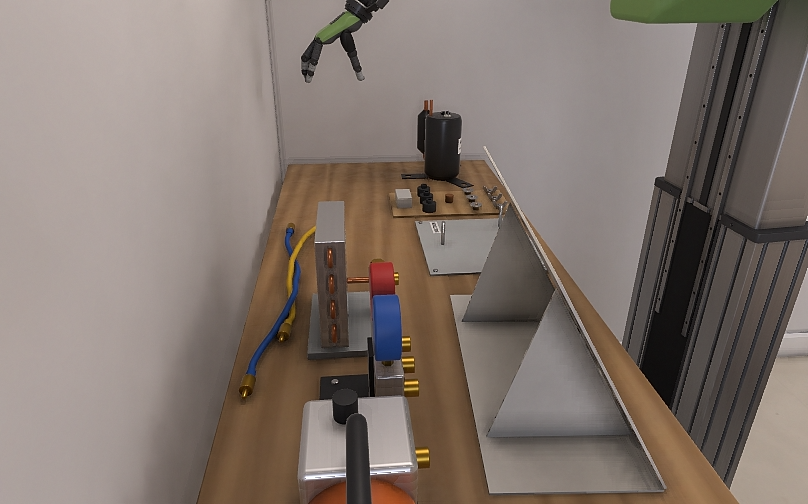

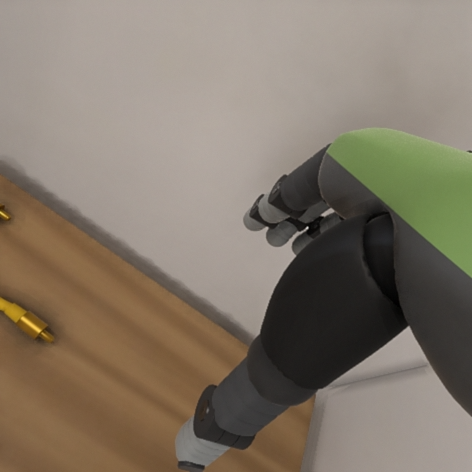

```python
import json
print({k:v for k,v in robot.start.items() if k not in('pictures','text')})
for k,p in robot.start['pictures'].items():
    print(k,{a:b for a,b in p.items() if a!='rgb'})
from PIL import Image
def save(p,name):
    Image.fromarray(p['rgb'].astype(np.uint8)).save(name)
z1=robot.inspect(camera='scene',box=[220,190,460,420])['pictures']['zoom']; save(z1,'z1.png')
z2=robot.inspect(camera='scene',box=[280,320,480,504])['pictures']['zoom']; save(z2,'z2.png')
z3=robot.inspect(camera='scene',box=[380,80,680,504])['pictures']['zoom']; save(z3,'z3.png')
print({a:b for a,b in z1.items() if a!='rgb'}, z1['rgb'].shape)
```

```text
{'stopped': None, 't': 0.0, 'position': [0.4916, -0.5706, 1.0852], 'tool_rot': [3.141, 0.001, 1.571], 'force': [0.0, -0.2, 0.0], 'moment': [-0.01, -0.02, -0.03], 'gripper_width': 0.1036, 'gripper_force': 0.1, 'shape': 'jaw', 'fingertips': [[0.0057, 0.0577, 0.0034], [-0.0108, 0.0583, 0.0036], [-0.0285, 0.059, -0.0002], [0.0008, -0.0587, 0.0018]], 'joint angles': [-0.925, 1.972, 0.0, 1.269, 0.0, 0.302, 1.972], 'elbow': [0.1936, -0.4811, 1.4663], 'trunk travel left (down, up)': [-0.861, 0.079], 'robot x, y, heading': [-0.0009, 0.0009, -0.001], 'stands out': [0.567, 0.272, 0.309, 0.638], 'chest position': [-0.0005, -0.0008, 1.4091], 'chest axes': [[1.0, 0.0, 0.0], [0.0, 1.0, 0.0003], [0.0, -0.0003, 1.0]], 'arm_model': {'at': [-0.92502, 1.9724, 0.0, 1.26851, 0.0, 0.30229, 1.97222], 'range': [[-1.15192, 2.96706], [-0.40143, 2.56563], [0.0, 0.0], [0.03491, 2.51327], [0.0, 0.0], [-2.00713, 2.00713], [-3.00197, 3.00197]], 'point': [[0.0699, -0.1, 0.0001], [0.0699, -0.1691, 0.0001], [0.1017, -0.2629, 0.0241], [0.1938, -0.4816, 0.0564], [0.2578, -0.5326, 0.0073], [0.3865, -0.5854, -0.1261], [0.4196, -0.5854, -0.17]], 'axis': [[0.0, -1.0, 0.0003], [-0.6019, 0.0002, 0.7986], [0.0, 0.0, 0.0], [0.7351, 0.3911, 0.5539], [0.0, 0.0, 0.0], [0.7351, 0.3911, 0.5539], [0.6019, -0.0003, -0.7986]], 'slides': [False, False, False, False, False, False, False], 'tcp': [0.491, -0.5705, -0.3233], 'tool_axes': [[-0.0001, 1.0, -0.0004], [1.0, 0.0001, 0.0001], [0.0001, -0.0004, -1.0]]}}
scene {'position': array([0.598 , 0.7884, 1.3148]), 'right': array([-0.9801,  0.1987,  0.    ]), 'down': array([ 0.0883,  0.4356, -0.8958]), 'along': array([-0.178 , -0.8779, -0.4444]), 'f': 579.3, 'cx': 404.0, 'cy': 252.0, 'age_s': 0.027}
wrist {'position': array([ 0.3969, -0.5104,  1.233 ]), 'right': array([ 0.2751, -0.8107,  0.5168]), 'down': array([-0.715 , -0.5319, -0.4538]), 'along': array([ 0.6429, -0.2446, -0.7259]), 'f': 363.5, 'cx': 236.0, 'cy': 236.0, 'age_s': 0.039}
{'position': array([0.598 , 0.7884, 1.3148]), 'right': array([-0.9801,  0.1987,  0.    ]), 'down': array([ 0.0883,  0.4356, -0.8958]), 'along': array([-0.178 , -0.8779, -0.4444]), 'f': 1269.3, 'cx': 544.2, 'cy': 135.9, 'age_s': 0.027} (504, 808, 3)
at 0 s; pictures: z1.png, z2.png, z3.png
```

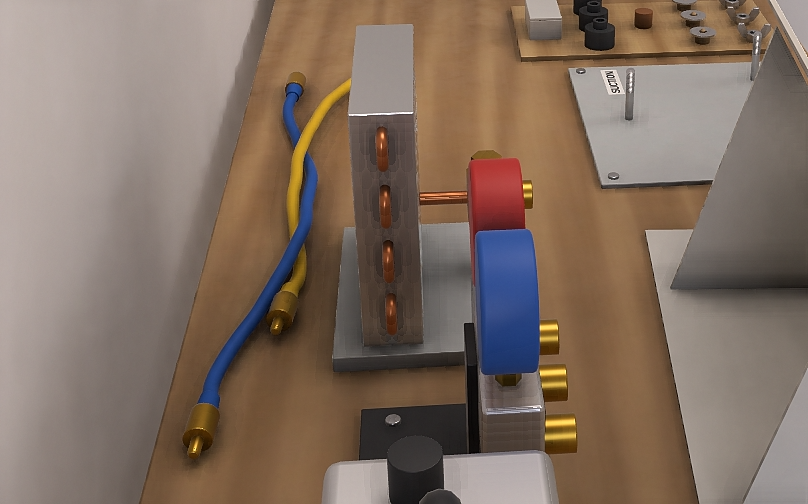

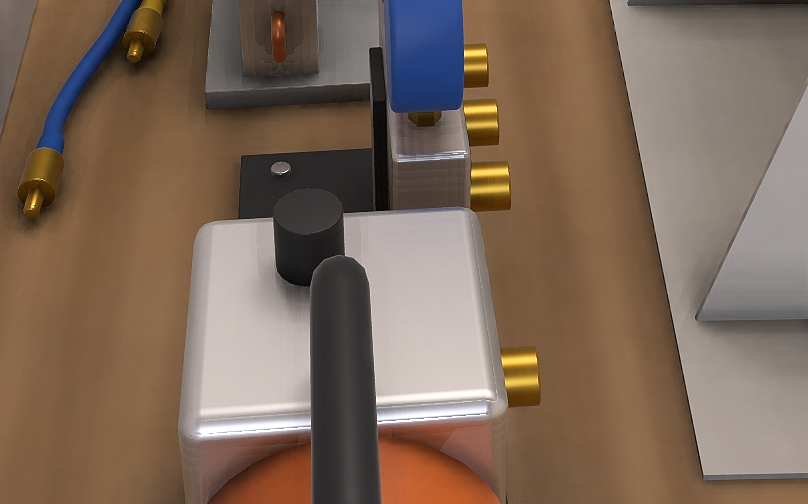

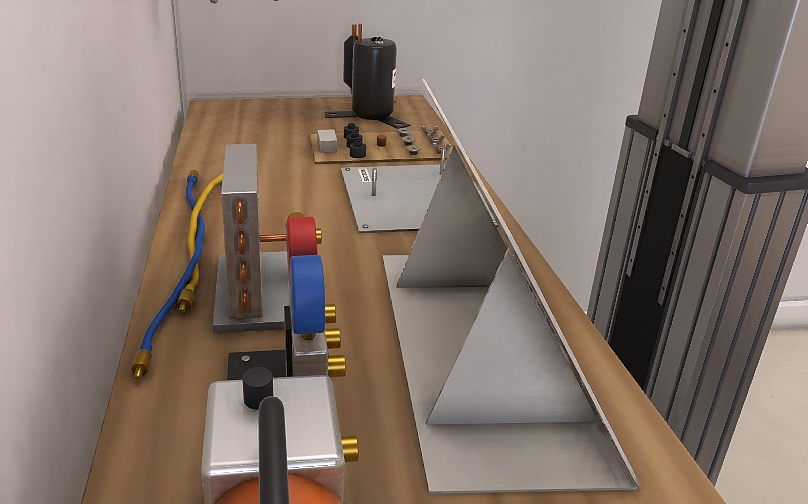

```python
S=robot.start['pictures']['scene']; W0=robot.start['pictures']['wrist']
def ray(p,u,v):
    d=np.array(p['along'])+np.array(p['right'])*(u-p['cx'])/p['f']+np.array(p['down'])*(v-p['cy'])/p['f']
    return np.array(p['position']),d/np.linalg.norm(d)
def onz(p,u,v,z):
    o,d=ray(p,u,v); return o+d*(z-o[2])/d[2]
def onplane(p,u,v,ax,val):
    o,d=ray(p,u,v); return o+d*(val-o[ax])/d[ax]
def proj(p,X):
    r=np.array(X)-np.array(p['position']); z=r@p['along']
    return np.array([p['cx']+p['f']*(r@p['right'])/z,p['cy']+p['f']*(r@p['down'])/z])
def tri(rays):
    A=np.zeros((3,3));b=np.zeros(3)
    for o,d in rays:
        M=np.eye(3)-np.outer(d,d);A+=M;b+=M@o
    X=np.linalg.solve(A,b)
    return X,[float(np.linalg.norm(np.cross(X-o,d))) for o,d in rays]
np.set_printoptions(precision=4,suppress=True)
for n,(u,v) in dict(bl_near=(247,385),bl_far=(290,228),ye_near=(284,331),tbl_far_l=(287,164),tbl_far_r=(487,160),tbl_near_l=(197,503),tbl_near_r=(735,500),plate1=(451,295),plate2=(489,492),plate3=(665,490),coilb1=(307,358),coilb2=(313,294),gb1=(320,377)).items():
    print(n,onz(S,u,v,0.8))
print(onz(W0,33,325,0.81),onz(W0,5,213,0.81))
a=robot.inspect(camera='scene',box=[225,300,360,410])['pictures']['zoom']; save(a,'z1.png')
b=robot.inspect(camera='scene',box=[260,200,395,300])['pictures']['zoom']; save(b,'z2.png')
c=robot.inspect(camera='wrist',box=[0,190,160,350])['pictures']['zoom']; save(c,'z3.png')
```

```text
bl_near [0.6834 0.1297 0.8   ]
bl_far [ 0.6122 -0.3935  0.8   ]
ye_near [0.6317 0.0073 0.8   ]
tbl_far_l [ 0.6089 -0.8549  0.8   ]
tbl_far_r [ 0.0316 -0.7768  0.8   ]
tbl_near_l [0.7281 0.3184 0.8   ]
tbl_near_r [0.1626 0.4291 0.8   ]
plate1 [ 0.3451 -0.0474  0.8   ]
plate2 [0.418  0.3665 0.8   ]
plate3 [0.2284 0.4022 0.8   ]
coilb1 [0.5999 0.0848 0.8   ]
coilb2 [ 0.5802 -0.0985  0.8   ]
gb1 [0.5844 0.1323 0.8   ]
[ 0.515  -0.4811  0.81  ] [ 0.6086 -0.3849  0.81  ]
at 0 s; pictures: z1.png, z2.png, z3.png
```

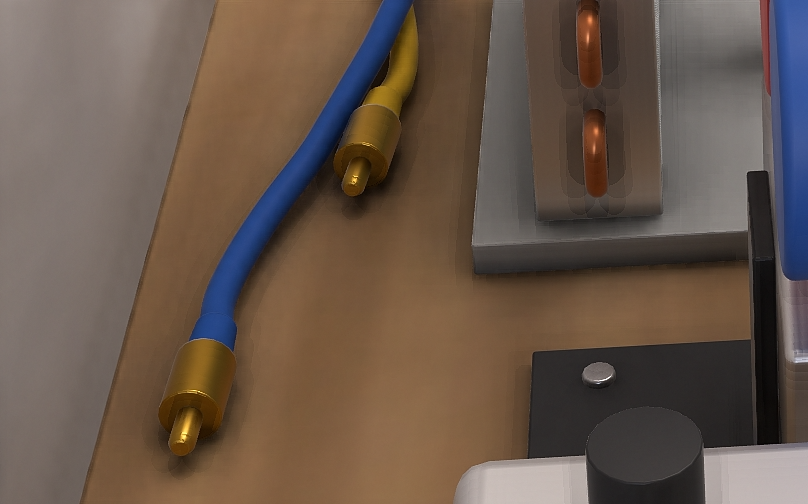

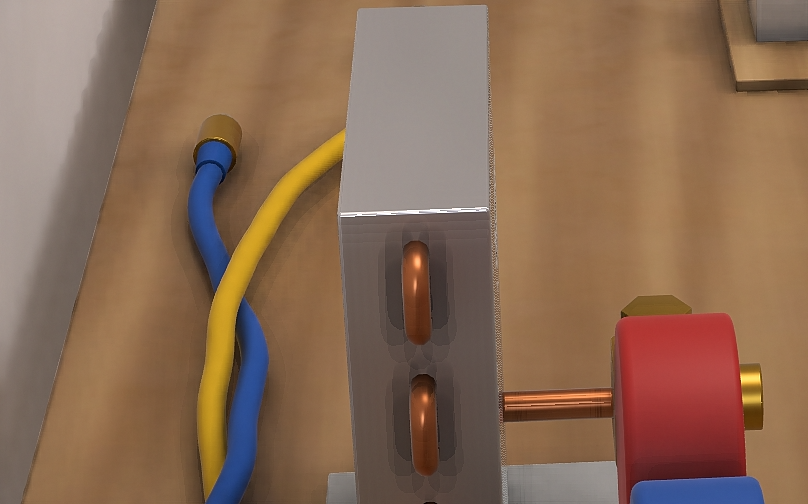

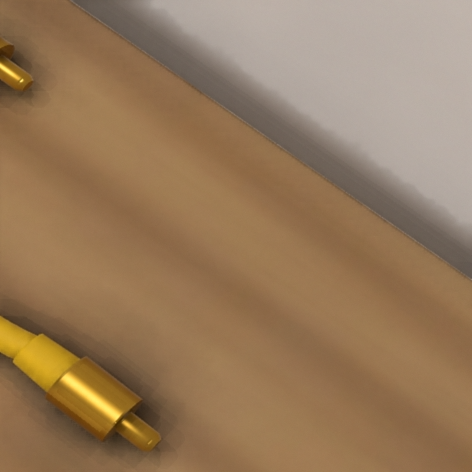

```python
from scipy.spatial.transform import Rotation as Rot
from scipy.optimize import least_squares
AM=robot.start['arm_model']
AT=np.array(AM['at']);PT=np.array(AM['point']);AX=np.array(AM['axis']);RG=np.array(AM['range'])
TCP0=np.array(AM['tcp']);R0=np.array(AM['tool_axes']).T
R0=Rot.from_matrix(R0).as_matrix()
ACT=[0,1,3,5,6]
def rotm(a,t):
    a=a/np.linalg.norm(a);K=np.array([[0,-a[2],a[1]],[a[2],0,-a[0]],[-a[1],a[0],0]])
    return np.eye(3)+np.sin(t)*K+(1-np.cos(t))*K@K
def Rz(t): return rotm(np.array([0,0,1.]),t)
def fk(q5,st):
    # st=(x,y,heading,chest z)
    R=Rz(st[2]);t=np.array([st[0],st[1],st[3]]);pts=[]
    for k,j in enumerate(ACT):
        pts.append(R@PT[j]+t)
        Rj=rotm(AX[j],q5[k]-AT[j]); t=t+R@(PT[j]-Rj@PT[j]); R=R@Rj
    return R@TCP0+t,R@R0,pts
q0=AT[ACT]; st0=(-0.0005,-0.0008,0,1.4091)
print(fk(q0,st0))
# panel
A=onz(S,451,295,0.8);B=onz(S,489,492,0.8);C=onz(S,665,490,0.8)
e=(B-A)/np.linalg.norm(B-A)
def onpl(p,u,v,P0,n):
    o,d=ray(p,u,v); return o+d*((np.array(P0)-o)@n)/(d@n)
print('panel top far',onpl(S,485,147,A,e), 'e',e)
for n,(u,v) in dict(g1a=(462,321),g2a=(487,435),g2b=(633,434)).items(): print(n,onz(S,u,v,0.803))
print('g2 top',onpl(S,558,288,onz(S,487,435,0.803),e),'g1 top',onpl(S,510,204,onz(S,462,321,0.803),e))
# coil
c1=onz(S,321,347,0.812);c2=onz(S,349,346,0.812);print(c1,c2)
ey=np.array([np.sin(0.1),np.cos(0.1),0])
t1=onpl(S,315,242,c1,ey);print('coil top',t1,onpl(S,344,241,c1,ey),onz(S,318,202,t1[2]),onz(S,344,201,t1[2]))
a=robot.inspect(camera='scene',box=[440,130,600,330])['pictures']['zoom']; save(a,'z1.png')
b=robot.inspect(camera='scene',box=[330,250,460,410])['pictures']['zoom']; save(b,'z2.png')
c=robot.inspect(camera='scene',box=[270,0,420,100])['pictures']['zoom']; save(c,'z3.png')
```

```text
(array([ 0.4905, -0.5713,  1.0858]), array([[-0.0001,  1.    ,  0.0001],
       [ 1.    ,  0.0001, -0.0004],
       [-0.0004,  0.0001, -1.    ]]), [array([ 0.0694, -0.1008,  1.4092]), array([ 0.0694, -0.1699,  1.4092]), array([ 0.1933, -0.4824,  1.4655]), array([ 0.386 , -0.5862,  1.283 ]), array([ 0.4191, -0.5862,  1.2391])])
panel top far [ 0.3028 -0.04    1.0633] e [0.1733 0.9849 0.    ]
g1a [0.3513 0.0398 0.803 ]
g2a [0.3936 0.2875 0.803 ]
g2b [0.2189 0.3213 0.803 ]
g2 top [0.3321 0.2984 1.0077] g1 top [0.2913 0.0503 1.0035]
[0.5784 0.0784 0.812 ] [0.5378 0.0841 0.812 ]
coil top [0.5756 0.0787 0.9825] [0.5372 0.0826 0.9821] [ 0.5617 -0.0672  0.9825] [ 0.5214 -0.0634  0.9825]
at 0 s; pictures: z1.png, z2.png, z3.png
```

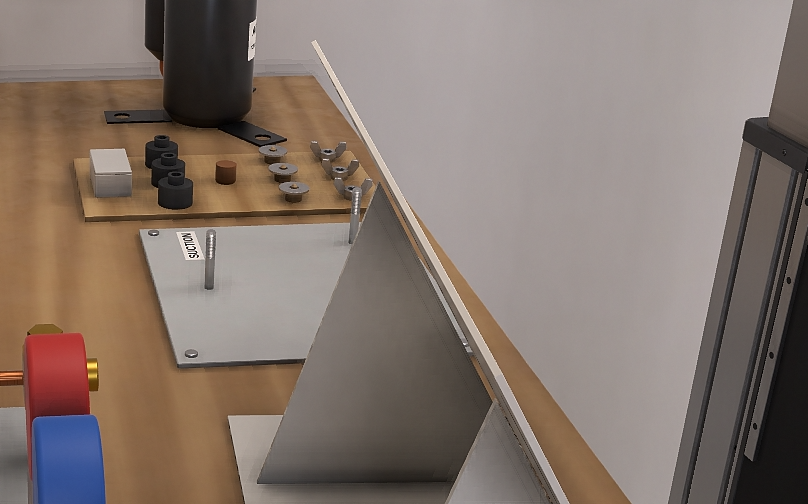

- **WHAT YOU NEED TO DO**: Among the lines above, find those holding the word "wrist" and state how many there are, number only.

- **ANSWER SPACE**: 3